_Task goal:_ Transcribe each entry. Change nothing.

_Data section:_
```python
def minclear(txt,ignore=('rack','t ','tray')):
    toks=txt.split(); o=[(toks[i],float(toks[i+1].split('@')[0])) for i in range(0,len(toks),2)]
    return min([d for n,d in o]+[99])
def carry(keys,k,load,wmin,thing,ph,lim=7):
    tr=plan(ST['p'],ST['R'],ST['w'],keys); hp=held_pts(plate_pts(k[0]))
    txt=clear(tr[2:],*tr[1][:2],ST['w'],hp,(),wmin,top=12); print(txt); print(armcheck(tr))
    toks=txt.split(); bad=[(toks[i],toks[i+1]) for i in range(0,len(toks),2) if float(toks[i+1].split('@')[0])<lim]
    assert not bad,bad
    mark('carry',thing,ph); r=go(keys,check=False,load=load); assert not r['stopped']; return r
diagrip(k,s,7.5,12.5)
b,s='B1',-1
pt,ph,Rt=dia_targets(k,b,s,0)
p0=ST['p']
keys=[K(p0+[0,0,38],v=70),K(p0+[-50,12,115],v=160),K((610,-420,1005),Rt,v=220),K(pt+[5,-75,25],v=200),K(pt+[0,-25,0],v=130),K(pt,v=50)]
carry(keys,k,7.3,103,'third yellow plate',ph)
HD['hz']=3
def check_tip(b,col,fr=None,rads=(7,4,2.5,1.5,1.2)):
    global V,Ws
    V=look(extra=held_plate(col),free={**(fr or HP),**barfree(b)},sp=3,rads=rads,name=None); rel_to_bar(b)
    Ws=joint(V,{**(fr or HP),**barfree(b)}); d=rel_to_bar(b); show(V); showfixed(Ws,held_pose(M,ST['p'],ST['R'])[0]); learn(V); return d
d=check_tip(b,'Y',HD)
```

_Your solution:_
```python
def minclear(txt,ignore=('rack','t ','tray')):
    toks=txt.split(); o=[(toks[i],float(toks[i+1].split('@')[0])) for i in range(0,len(toks),2)]
    return min([d for n,d in o]+[99])
def carry(keys,k,load,wmin,thing,ph,lim=7):
    tr=plan(ST['p'],ST['R'],ST['w'],keys); hp=held_pts(plate_pts(k[0]))
    txt=clear(tr[2:],*tr[1][:2],ST['w'],hp,(),wmin,top=12); print(txt); print(armcheck(tr))
    toks=txt.split(); bad=[(toks[i],toks[i+1]) for i in range(0,len(toks),2) if float(toks[i+1].split('@')[0])<lim]
    assert not bad,bad
    mark('carry',thing,ph); r=go(keys,check=False,load=load); assert not r['stopped']; return r
diagrip(k,s,7.5,12.5)
b,s='B1',-1
pt,ph,Rt=dia_targets(k,b,s,0)
p0=ST['p']
keys=[K(p0+[0,0,38],v=70),K(p0+[-50,12,115],v=160),K((610,-420,1005),Rt,v=220),K(pt+[5,-75,25],v=200),K(pt+[0,-25,0],v=130),K(pt,v=50)]
carry(keys,k,7.3,103,'third yellow plate',ph)
HD['hz']=3
def check_tip(b,col,fr=None,rads=(7,4,2.5,1.5,1.2)):
    global V,Ws
    V=look(extra=held_plate(col),free={**(fr or HP),**barfree(b)},sp=3,rads=rads,name=None); rel_to_bar(b)
    Ws=joint(V,{**(fr or HP),**barfree(b)}); d=rel_to_bar(b); show(V); showfixed(Ws,held_pose(M,ST['p'],ST['R'])[0]); learn(V); return d
d=check_tip(b,'Y',HD)
```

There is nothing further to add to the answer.